Cheap Oakley Sunglasses
You can’t review cycling glasses without including Oakley – the company behind the revolutionary goggle-like Factory Pilots that burst on to the professional racing scene in 1984.Cheap Oakley Sunglasses. Our test pair of EVZero Paths are an evolution of the rimless Zeros that were a huge hit in the early 1990s. Oakley has done a great job of increasing the field of vision by making the lenses a bit more wraparound while keeping the weight down to a measly 22g. The Plutonite lens is incredibly clear while the crazily-named Unobtainium coating at the ears and nose gets stickier as you get sweatier.Oakley Outlet. You can’t swap the lens, which is a shame, so make sure you choose a version that best suits your riding.
For wearables to succeed, many people believe technology should be inconspicuous, not popping out and making a fashion statement of its own. Google Glass may have gotten it wrong, and Oakley and Intel may have done it right with the new Radar Pace.Oakley Sunglasses Sale.At first glance, Oakley’s Radar Pace sunglasses look undeniably cool. But hidden inside is technology that turns the sunglasses into a voice-activated coach that answers questions and provides fitness training recommendations. It’s like having Siri in your sunglasses.

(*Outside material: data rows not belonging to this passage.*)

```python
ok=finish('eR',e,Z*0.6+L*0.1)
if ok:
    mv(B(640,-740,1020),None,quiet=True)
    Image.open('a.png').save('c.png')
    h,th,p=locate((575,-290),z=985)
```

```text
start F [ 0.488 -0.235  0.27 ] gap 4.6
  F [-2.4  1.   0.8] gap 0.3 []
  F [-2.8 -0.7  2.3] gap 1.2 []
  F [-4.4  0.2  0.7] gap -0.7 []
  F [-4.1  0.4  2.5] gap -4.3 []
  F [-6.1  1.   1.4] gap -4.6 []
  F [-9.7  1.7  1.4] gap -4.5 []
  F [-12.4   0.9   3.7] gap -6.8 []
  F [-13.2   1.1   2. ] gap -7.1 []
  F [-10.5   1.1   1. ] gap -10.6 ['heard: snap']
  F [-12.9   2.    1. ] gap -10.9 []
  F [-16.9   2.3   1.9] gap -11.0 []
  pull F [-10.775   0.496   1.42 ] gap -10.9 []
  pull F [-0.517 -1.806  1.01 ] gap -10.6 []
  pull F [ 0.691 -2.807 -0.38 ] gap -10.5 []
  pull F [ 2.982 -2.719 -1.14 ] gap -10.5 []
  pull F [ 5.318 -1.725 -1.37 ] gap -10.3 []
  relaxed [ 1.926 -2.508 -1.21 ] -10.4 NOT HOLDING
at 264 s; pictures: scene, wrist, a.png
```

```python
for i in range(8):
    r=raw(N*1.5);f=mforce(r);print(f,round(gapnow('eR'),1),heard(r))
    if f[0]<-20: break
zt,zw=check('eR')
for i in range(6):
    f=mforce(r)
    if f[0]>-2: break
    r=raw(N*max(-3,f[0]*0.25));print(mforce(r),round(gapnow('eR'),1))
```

Many smart sunglasses for fitness are hitting the market. A notable competitor is Solos, which is a kind of Google Glass for athletes.Oakley Sunglasses. Solos has a tiny heads-up display that shows metrics like heart rate, pace, distance, and cadence so athletes can see data in real time. It was used by U.S. cyclists in the recent Rio Olympics.Cheap Oakley Sunglasses.But unlike Google Glass and Solos, the Radar Pace doesn’t have a screen. A voice-activated system works better because information on a screen can be distracting when cycling or running, Oakley officials said.